富森は何も言わず、そばにじっと控えていた。
今宵の大石の感傷的な心情が彼にはよくわかるのだろう。
「……いよいよだな」
しばらくして大石が口を開き沈黙を破った。
「ええ」
「予行運転では存分に新機能を試してみてくれ」
「はい……まずはダッシュと半潜水ですな。まったく夢のような戦艦です」
「そう、夢だ。日本武尊は俺の生涯のすべてを賭けた夢の超戦艦だ。

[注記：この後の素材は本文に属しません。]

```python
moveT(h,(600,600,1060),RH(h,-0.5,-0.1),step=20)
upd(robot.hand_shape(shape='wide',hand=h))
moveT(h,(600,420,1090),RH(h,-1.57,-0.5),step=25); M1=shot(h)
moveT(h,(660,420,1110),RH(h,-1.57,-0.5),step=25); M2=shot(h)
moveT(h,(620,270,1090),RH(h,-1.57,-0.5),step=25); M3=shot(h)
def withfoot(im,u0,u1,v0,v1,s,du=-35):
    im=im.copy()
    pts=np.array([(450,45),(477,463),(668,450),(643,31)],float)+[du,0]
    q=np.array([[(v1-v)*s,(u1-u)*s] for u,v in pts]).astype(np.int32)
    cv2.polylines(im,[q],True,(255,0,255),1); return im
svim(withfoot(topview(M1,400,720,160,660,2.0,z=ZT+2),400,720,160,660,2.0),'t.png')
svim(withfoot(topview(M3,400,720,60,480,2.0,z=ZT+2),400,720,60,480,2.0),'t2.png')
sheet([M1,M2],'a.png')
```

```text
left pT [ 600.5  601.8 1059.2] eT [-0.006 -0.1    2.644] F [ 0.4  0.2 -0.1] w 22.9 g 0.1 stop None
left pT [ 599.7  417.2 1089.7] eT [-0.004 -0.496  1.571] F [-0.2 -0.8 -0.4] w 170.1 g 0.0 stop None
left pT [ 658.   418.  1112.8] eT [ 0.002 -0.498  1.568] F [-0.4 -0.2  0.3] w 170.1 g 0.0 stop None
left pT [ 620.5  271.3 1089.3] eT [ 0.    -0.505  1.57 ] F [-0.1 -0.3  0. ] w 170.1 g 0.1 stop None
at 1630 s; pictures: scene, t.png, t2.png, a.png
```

大和で死んだ俺がこの日本武尊で大西洋の波濤を越えるのか……」
巨艦を見上げたまま、大石は半ば独り言のように低くつぶやいた。
「富森さん」
大石は富森のほうに向き直ると口調をやや改めた。
「あなたとまた一緒に出撃できる……今度はぜひ生還したいですな」
「ええ」
富森は深くうなずき返した。
いつの間にか月にはぼんやりと傘がかかっていた。
もやの出てきた海面に黒々としたシルエットを見せる、ずんぐりした船体と巨大な雛壇式艦橋。
ふたりは黙ったまま、浮き桟橋に繋留された巨艦を見つめていた。
ふたりの目にはありありと洋上を進む日本武尊の雄姿が浮かんでいた。
美しいカーブを持つ艦首で真っ青な大西洋の波を割って進む堂々とした姿が。
砲煙の中心で荒々しく咆哮する51サンチ砲が。
鉄の臭いと潮の香りの入り混じる呉工廠の埠頭から、ふたりは日本武尊を飽かず眺めるのだった……。